= Uriah Bell =

American poet

Uriah Bell (born December 28, 1978) is a poet, writer, publisher and founder of Rising Voices Press, and most recently, the editor in chief of TRUTH Magazine, a bi-monthly national publication for LGBTQ persons of color.

==Career==
Bell began formally publishing his writing in 2008 with his freshman collection of poetry Mood Swings - where he decided to expose his personal self in an intimate collection. Although Bell intended Mood Swings to be his only publication, he was encouraged to continue sharing his story, and the stories of others through Mood Swings overwhelming response.
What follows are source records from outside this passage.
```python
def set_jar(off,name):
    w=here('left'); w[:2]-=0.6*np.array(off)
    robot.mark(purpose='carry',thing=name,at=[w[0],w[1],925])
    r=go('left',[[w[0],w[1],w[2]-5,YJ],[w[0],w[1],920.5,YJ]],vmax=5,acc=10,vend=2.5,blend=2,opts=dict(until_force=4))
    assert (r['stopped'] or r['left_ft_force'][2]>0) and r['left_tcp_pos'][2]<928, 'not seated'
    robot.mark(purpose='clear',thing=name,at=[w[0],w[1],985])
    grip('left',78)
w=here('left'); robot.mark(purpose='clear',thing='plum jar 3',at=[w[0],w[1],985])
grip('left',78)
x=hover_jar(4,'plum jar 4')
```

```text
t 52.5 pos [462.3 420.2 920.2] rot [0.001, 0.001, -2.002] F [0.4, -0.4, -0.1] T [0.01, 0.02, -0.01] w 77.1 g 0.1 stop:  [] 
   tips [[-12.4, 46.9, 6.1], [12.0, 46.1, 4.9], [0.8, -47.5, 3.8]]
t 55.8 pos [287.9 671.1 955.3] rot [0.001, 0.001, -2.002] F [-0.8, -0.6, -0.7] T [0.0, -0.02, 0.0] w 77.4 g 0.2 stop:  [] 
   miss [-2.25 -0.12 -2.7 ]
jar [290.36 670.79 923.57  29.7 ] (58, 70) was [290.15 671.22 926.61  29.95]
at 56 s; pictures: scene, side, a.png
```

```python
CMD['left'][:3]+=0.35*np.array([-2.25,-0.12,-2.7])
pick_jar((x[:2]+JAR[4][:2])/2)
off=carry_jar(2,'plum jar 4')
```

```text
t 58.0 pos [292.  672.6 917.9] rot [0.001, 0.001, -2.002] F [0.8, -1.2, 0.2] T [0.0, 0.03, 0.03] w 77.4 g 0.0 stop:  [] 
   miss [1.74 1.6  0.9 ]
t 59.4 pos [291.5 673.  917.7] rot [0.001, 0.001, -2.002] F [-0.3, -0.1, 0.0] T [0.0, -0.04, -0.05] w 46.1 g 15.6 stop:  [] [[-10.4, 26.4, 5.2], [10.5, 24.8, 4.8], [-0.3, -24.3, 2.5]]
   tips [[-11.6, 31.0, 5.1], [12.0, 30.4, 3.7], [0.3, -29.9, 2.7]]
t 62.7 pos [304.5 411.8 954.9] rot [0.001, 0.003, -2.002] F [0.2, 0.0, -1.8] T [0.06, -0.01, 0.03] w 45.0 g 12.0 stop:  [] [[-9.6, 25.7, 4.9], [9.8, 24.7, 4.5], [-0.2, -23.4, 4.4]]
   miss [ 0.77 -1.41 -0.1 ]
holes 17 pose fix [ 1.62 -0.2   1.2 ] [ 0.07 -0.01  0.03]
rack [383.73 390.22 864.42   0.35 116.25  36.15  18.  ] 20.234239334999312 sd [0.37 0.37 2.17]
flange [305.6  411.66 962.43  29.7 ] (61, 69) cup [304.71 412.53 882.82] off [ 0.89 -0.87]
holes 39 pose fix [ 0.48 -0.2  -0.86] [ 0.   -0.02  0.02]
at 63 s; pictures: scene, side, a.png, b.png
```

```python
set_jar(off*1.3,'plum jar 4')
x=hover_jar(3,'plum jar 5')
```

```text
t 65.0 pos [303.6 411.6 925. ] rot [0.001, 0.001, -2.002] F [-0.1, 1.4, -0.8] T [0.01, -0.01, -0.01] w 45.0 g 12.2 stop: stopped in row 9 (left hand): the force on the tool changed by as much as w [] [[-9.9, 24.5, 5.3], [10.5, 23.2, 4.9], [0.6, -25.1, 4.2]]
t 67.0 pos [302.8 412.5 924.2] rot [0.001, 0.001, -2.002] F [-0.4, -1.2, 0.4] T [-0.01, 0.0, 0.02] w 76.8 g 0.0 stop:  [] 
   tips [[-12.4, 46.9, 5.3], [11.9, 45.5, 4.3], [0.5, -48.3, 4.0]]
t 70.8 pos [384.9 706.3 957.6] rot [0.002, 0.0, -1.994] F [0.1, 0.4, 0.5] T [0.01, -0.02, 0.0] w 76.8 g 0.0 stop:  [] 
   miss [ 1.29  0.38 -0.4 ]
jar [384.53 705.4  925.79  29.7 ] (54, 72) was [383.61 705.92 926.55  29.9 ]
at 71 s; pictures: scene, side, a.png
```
In 2009, Bell founded Rising Voices Press, an independent publishing company focused on promoting and publishing the written voices of the Black LGBT community.

In 2010, Bell released his second collection of poetry Epiphany: Poems in the Key of Love (Rising Voices Press), a collection that explores the various platforms of love such as communal love between one and their community circles including the church, intimate love between two individuals and lastly self-love.

In 2011, Bell released his third collection of poems entitled Mood Swings: poems and other rants under Rising Voices Press.

==Activism==
An activist in the struggle around HIV/AIDS, Bell is a 2011 fellow in the Black AIDS Institute's AAHU Community Mobilization College, a dedicated group working to develop mobilization campaigns to rally the Black community around ending and educating themselves on the disparities of HIV/AIDS and working to end the epidemic.

Bell has participated on national and international panels and has led discussions on HIV/AIDS in the Black community, living with HIV/AIDS and overcoming new diagnosis, homophobia in the Black community, LGBTQ youth suicide, the Black church, and segregation in the LGBTQ community.

Bell has held the position of chairman of the board of the Hispanic Black Gay Coalition, and sits on the board of directors for Fire and Ink, a non-profit for LGBTQ writers of African descent, and Shades of Pride / Triangle Black Pride in Raleigh, NC.

==Publications==
In 2012, Rising Voices Press announced TRUTH Magazine published by Rising Voices Press, a national bi-monthly publication for and by LGBTQ people of color. Truth Magazine will focus on the needs of the gay and lesbian community of color via regular content on spirituality, men's and women's health, politics, social activism, wellness, travel, fashion, arts and entertainment and other issues affecting the community. Besides chief publisher, Bell serves as editor-in-chief of Truth Magazine.